Replacing Paper Airmen Certificates With Plastic Certificates
A number of individual commenters expressed the view that the change from paper to plastic certificates will have no benefit on drug enforcement or improving aviation security. They opposed the expense, however modest, as an additional fee without a benefit. A smaller number of individual commenters supported the enhanced certificates, as did the Airline Pilots Association and the Aircraft Owners and Pilots Association.
The FAA is convinced that the plastic certificates provide a significantly higher level of integrity. The security features of the plastic certificates are significant. The out-of-pocket costs of two dollars coupled with the ability to easily obtain the new certificate through the Internet, makes this a significant improvement with minimal impact. Start Printed Page 10665
Some individual commenters, as well as the National Air Transportation Association and the Regional Airlines Association, suggested that this rulemaking be held in abeyance until such time that the FAA moves forward to address the requirement of IRTPA to add photographs to pilot certificates. They objected to the cost and inconvenience of obtaining a plastic certificate only to have to take another action related to a later rulemaking soon thereafter to implement IRTPA.
The initiative to address IRTPA, including requiring photographs on pilot certificates, will require additional rulemaking. It typically takes several years to complete a rulemaking project, and in the case of the photo ID requirement, we have not yet issued a proposal for public comment. Meanwhile, we have already issued plastic certificates to nearly 60 percent of pilots. The replacement of the remaining paper certificates with new plastic ones is a low-cost, easy way to improve the quality of certificates in the near term. In addition, the FAA currently has in place regulations that require pilots to provide a form of third-party photo identification to exercise the privileges of the airman certificate.
We are currently evaluating our options with regard to the best method of complying with the remaining IRTPA mandates, including putting a digital photo on pilot certificates. The FAA does intend ultimately to establish a digital photo requirement for pilot certificates. The rulemaking to implement additional security features on pilot certificates will give interested parties an opportunity to comment.
Properties of Existing Plastic Certificates
There were comments that the current plastic certificates would be as easy to counterfeit as the paper certificates.
The FAA disagrees with these comments as there a number of features of the new certificates that make them difficult to duplicate. Some of these features are the use of micro-printing, holograms, and an ultraviolet layer.
There were also comments that the printing on the plastic certificates could be easily rubbed off and replaced with false information.
The plastic certificates currently being issued have been enhanced with a protective layer on top of the printing that precludes this possibility.

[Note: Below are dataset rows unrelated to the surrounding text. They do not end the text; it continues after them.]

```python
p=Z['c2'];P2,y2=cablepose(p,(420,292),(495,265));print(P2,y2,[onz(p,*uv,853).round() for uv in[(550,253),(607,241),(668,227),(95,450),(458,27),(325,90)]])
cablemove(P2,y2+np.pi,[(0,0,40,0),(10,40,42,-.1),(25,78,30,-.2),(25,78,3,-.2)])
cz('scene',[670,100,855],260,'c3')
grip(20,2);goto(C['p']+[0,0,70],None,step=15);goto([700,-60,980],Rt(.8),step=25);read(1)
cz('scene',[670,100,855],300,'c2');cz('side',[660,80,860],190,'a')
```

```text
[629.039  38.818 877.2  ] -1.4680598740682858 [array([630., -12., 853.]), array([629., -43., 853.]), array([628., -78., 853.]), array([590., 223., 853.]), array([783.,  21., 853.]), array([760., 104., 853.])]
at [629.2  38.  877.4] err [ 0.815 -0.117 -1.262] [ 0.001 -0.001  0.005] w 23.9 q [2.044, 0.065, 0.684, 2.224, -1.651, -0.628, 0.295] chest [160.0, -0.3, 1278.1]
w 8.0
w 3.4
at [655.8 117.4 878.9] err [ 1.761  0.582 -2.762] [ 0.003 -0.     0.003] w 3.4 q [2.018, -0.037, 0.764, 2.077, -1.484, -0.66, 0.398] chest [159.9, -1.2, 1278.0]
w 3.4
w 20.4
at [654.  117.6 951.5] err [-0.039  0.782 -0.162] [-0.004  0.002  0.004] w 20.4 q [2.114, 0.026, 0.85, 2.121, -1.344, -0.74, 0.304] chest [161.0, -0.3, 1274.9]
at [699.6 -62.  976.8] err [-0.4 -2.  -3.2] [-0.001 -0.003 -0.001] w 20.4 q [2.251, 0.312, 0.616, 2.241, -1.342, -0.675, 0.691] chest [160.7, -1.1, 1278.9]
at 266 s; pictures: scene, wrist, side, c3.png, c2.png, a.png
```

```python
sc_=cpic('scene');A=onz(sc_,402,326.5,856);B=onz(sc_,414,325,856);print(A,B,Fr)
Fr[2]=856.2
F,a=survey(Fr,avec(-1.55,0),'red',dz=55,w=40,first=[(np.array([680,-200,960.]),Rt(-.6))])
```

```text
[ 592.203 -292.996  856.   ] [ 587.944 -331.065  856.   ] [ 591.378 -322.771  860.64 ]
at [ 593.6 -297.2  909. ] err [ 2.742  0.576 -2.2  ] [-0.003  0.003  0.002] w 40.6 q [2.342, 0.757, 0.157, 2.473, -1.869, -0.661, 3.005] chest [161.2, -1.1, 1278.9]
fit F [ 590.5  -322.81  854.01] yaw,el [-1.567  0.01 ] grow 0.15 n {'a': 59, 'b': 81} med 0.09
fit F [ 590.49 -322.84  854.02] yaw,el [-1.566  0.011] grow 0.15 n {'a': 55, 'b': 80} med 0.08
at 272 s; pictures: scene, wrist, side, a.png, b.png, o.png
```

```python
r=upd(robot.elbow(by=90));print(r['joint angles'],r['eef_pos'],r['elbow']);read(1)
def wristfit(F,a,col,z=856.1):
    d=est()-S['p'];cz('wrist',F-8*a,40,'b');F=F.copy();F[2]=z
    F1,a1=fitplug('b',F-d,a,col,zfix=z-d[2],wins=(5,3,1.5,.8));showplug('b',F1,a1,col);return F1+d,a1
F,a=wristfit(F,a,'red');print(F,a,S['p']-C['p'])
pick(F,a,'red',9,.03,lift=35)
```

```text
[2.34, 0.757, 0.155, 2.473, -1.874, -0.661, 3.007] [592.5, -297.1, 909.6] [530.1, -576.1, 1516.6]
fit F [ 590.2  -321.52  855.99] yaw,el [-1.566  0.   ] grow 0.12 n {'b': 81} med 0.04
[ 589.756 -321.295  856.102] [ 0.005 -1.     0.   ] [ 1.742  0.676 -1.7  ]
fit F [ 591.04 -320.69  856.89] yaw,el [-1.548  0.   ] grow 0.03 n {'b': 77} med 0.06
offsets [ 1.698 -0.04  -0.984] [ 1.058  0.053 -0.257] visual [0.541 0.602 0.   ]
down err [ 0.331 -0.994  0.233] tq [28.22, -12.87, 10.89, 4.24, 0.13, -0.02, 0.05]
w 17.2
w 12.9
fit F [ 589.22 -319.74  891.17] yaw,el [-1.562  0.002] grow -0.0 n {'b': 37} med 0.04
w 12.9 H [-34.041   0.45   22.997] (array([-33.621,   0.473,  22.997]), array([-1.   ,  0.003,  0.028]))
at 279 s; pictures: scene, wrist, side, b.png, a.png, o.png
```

The FAA believes that the properties of the current plastic certificates make them difficult to counterfeit.
Applicability to Repairmen
An individual commenter asked if the proposed change would have the same impact for repairmen as for certificated mechanics. In the commenter's view, the proposal did not address certificates issued under part 65 for repairmen.
The commenter must have misunderstood the proposal. The proposal included new § 65.15(d), which would apply to the holder of a paper certificate issued under part 65. Part 65 applies to airmen other than flight crew members, including air traffic control tower operators, aircraft dispatchers, mechanics, repairmen, and parachute riggers. However, § 65.15(d) does not apply to inspection authorizations issued under § 65.91 since an inspection authorization is not a certificate under § 61.15(d).
Paperwork Reduction Act
The Paperwork Reduction Act of 1995 (44 U.S.C. 3507(d)) requires that the FAA consider the impact of paperwork and other information collection burdens imposed on the public. An agency may not collect or sponsor the collection of information, nor may it impose an information requirement unless it displays a currently valid Office of Management and Budget (OMB) control number.
As required by the Act, we submitted a copy of the new information requirements to OMB for their review when we published the NPRM. Additionally, in the NPRM, we solicited comments from the public on the proposed new information collection requirements. No comments relating to the proposed new information collection requirements were received. Affected parties, however, do not have to comply with the information collection requirements of this rule until the OMB approves the FAA's request for this information collection requirement. The FAA will publish a separate document notifying you of the OMB Control Number and the compliance date(s) for the information collection requirements of this rule.
Under this final rule, two years after the final rule becomes effective, paper pilot certificates may no longer be used to exercise piloting privileges. Five years after the final rule becomes effective, certain other paper airmen certificates, such as those of flight engineers and mechanics, may no longer be used to exercise the privileges authorized by those certificates. To exercise the privileges after those respective dates, the airmen would have to replace their paper certificates with upgraded, counterfeit-resistant plastic certificates. The FAA estimates that there are 900,000 active airmen, of which 450,000 are pilots.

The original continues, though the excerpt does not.